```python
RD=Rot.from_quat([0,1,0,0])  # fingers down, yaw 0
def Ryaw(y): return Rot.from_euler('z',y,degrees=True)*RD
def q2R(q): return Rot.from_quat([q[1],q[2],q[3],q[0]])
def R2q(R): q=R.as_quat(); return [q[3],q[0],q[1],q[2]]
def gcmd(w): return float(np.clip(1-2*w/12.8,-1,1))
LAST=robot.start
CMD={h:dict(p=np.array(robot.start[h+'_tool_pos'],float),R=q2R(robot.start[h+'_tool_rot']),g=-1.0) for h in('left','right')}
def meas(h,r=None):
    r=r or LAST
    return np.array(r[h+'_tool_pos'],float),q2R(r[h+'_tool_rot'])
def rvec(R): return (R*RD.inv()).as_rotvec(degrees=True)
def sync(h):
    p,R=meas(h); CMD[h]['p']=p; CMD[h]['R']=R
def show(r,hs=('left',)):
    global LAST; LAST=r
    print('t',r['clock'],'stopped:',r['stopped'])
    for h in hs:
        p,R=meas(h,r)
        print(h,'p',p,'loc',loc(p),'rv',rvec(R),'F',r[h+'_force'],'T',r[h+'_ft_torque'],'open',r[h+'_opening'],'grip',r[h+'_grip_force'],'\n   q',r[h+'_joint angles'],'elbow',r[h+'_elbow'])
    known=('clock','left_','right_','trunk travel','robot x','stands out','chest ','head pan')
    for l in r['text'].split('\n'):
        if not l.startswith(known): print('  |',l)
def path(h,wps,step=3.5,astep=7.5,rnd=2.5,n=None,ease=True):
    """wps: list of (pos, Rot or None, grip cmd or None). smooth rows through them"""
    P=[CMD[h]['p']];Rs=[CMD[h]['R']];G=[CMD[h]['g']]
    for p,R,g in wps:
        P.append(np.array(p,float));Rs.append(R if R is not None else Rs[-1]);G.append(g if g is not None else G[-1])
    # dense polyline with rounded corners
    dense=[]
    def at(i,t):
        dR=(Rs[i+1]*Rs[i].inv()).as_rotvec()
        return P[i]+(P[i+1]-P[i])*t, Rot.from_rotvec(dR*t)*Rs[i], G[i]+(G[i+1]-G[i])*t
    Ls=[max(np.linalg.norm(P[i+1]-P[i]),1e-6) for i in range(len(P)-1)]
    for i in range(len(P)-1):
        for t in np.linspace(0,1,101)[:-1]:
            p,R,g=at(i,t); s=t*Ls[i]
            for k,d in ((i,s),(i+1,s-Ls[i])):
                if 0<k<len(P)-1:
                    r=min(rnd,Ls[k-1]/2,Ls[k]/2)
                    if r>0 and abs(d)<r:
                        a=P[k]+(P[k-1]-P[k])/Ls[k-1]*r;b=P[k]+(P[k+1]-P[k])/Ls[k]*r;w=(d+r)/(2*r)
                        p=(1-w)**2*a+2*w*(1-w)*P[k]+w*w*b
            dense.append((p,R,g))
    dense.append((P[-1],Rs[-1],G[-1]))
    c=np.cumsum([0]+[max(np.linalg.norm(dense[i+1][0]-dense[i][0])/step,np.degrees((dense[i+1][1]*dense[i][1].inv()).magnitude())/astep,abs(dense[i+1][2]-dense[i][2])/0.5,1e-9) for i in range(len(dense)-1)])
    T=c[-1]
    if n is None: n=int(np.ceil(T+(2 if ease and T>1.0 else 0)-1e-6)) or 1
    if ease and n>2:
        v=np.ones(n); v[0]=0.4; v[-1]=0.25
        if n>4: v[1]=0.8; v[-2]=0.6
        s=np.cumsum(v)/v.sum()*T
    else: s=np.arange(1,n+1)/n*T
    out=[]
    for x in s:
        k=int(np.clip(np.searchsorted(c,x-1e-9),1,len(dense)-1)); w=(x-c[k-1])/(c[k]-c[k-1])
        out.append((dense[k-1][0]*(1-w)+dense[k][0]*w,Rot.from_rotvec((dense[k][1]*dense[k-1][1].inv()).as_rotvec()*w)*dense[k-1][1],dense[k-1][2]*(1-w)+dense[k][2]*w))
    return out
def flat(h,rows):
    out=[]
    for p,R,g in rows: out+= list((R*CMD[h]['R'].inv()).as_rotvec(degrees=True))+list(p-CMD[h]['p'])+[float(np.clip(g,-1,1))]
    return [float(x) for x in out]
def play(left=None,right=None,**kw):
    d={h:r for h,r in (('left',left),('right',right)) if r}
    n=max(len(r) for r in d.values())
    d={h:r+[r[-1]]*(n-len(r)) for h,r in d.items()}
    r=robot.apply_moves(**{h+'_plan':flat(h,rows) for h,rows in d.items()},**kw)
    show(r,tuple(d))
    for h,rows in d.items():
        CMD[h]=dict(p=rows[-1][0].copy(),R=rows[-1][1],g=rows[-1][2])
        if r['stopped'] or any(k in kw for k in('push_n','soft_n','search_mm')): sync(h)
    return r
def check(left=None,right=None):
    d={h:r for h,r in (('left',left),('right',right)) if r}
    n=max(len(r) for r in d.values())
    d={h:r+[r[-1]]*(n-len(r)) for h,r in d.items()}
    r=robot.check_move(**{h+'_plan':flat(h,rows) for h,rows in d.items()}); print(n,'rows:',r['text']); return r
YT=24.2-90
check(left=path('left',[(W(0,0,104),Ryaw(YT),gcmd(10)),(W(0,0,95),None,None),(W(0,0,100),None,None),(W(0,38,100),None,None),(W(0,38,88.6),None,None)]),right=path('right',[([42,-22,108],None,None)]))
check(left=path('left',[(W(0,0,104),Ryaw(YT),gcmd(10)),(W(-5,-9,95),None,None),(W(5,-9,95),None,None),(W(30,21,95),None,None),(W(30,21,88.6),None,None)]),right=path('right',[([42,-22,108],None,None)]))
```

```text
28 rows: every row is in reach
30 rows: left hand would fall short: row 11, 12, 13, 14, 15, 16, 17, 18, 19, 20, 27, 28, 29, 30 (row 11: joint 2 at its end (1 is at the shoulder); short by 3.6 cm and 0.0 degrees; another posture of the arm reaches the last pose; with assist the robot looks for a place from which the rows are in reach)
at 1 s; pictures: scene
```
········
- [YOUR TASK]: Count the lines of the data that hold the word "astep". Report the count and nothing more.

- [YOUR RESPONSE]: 2